Revenues have also picked during the period, albeit at a slower pace than expenditure. Revenue receipts during April-July were Rs 2.09 lakh crore, or 18.3% of the full fiscal target of Rs 11.41 lakh crore, thanks to proceeds from auction of spectrum rather than tax revenue that rose only marginally when compared with the situation a year ago.
Higher transfers to states was also a reason for the low growth in net tax revenue. For the same period last year, revenue receipts were 14.8% of the full-year target.
The April-July net tax collection was Rs 1.54 lakh crore, which is 16.7% of the estimate for the full year; in the corresponding period a year ago, the net tax revenue stood at 15% of that year’s target.
Total expenditure in April-July was 33.8% of the Budget estimate (BE) for the full year, according to data compiled by the Controller General of Accounts. Total expenditure in the same period last year was 28.1% of the BE for the year.
Total spending, which is set at Rs 17.77 lakh crore for FY16, may go up by Rs 25,500 crore after the government got Parliament’s approval in July to spend more on recapitalisation of public sector banks, among others.
While rise in fiscal deficit in the first four months could create concerns on achieving the target of 3.9% of GDP in FY16, analysts say fall in crude prices and higher indirect tax collections due to increases in tax rates in the latest budget and the likely pick-up in economy in the coming months could create fiscal space to spend more on the capital side.
In April-July, Plan capital spending stood at Rs 51,631 crore or 38.2% of the BE for the year as compared to Rs 28,046 crore or 23.1% of the full-year estimate during the same period last year.
Increase in Plan capital spending at a faster pace is a positive for the economy as it is seen crucial in the current year to boost economic activity as a pick-up in private-sector investment may be weak.

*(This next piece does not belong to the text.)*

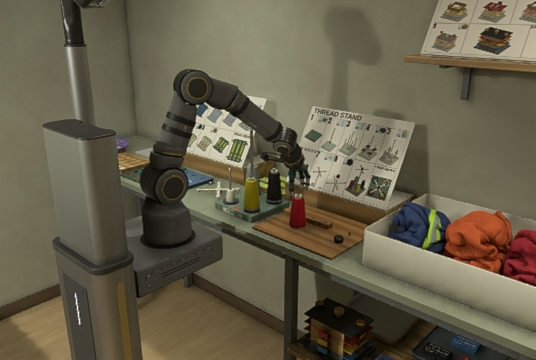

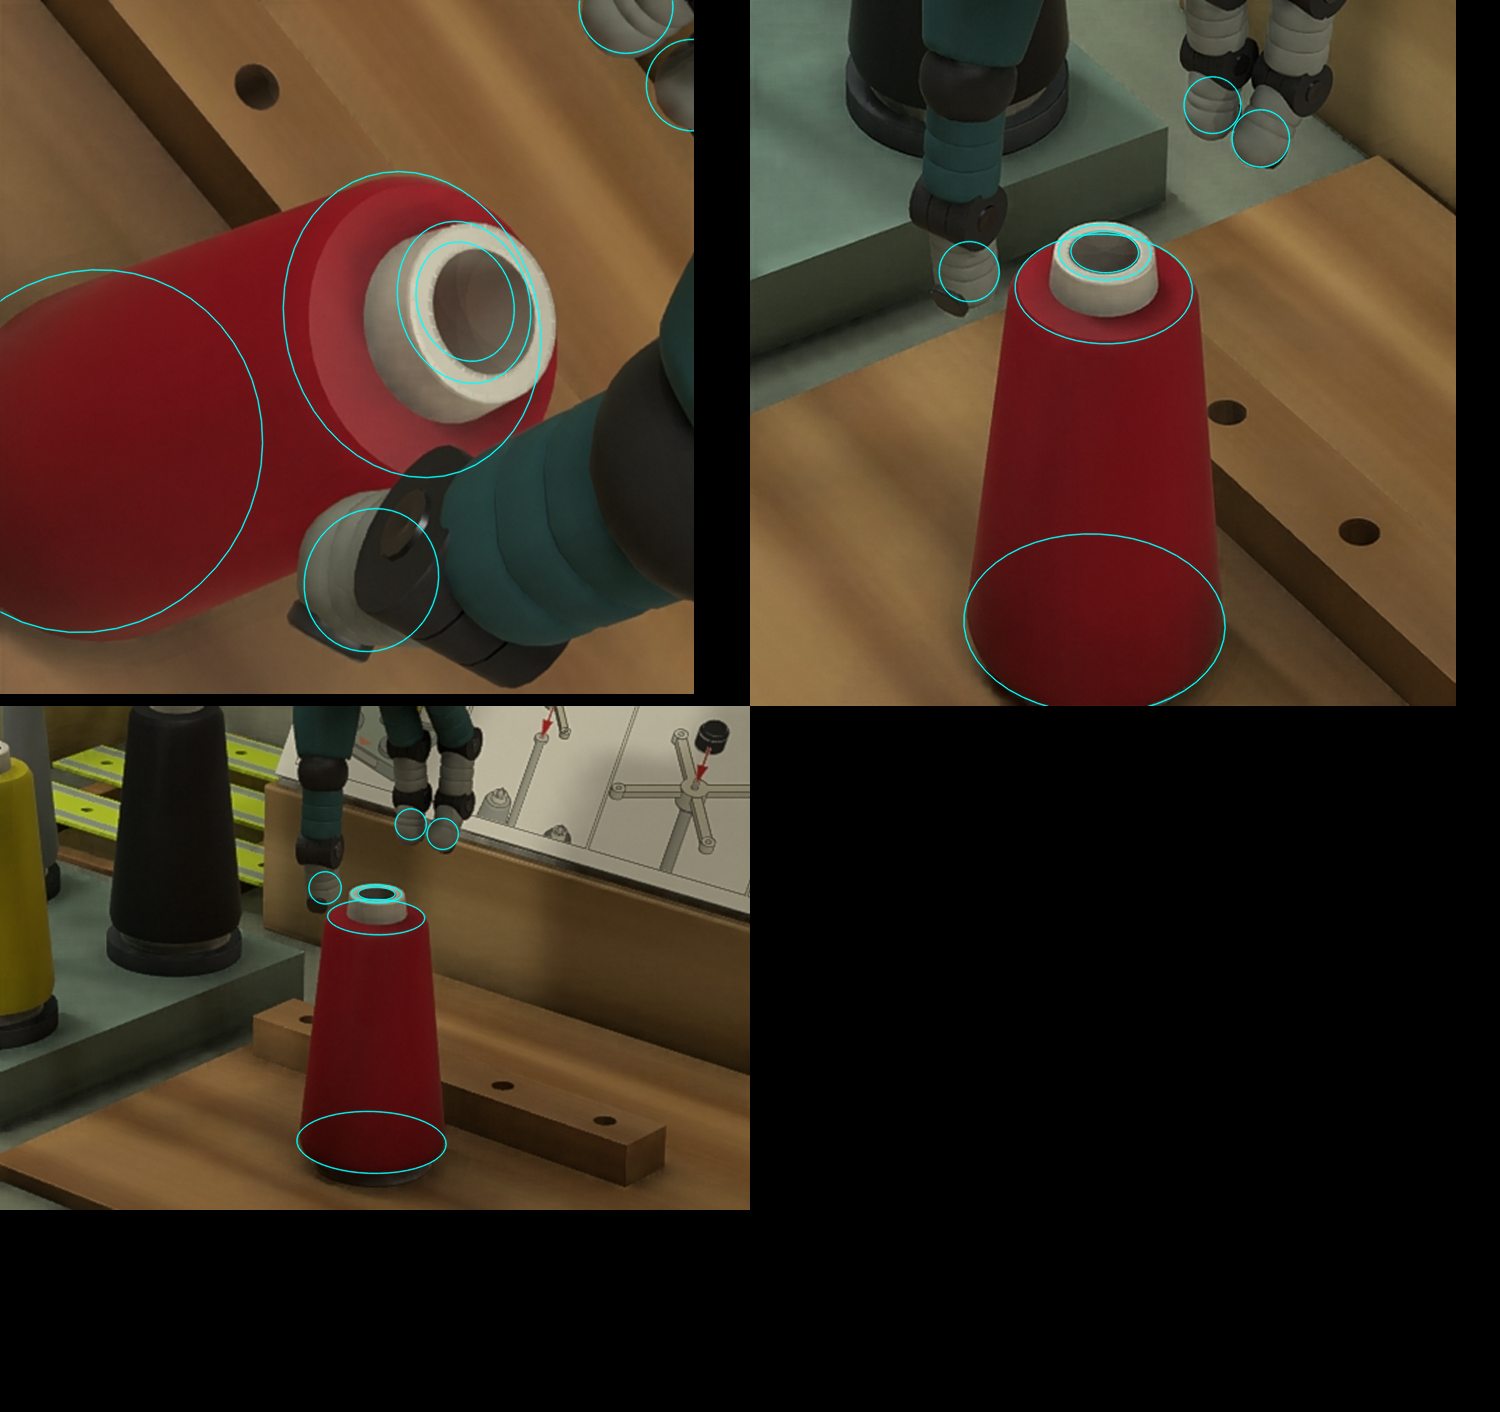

Capital spending was 23% of the BE in April-June of FY16 and the corresponding figure was 18.6% in FY15.
In April-July, Plan expenditure stood at Rs 1.58 lakh crore or 33.9% of the full year aim, which is a substantial improvement compared to Rs 1.32 lakh crore (23%) in the year-ago period.
With release of subsidies in higher quantum for fertilisers and food, non-Plan spending during the first four months of FY16 rose to about Rs 4.43 lakh crore, or 33.8% of the full year target, from Rs 3.72 lakh crore or 30.5% of the BE of FY15.